Back at the flat I’m disappointed, rather than relieved, to find that there is no gas leak, according to the five-star detector. It winks its tiny red LED light at me every two minutes, as though to prove it isn’t sleeping on the job. Carbon monoxide poisoning would have made perfect sense: I am unwell because of someone else’s negligence, I am paying someone fifty percent of my income in order to be killed, a scenario that I invented, I suppose, because it seems to justify the righteous indignation of an entire generation. But, no. I can’t pass the buck for the nightmares and delirium, and the dead really are arriving at the front door.
This paranoia – that there’s an invisible cancer working its way through the living space – is mirrored in a twitchy, effervescent compulsion that I have to clean. As my somatic and mental wobbliness increased, so my base level of cleanliness has spilled over into an obsession: urgent mopping, dusting, bleaching, vacuuming. I throw myself to my knees in a haze of white vinegar spritz and chemical spray, wielding rags.
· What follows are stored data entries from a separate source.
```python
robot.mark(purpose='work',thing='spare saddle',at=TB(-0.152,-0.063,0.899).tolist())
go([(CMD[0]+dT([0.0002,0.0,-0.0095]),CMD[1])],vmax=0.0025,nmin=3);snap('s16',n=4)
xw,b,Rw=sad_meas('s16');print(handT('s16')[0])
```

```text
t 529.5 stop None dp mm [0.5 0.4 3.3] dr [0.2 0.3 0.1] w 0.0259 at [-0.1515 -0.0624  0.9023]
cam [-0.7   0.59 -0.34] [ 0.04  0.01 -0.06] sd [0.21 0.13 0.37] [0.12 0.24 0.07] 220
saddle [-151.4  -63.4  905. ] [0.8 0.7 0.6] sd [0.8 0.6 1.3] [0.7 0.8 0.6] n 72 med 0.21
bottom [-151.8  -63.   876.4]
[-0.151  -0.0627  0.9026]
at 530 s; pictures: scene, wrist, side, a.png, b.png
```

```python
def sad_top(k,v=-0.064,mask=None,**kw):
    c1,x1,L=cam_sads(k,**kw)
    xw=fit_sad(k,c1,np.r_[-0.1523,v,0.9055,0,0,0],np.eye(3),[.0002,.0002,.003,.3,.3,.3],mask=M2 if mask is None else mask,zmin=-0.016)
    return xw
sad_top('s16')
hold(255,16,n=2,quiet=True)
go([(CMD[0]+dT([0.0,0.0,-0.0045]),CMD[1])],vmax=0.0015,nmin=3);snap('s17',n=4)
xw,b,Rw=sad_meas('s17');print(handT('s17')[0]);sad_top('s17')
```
I plump already plumped pillows, right-angle already right-angled objects, buy and replace daffodils and irises the second they start to wilt. It’s as though I’m keeping the flat in a permanent state of show-offy domestic competence, waiting for a guest who will never come.
‘A room is a place where you hide from the wolves outside,’ says Sasha/Rhys in Good Morning Midnight, ‘and that’s all any room is.’ Like any anxious focus on particulars, my frenzied nest-making is, surely, a kind of introversion, an attempt to reduce the architecture of the world to four magnolia walls, cream carpets, a door, a window or two… Lording over this fiefdom of fresh flowers and soft furnishings, I try to convince myself that the foundations, as it were, remain intact. This is a fantasy, of course, one which is sustained – as most fantasies are – by a malignant and corrosive denial. How else to describe the conviction that one can be safe, and clean, and hidden, while the great animal of history cavorts through the streets, dripping blood and fire?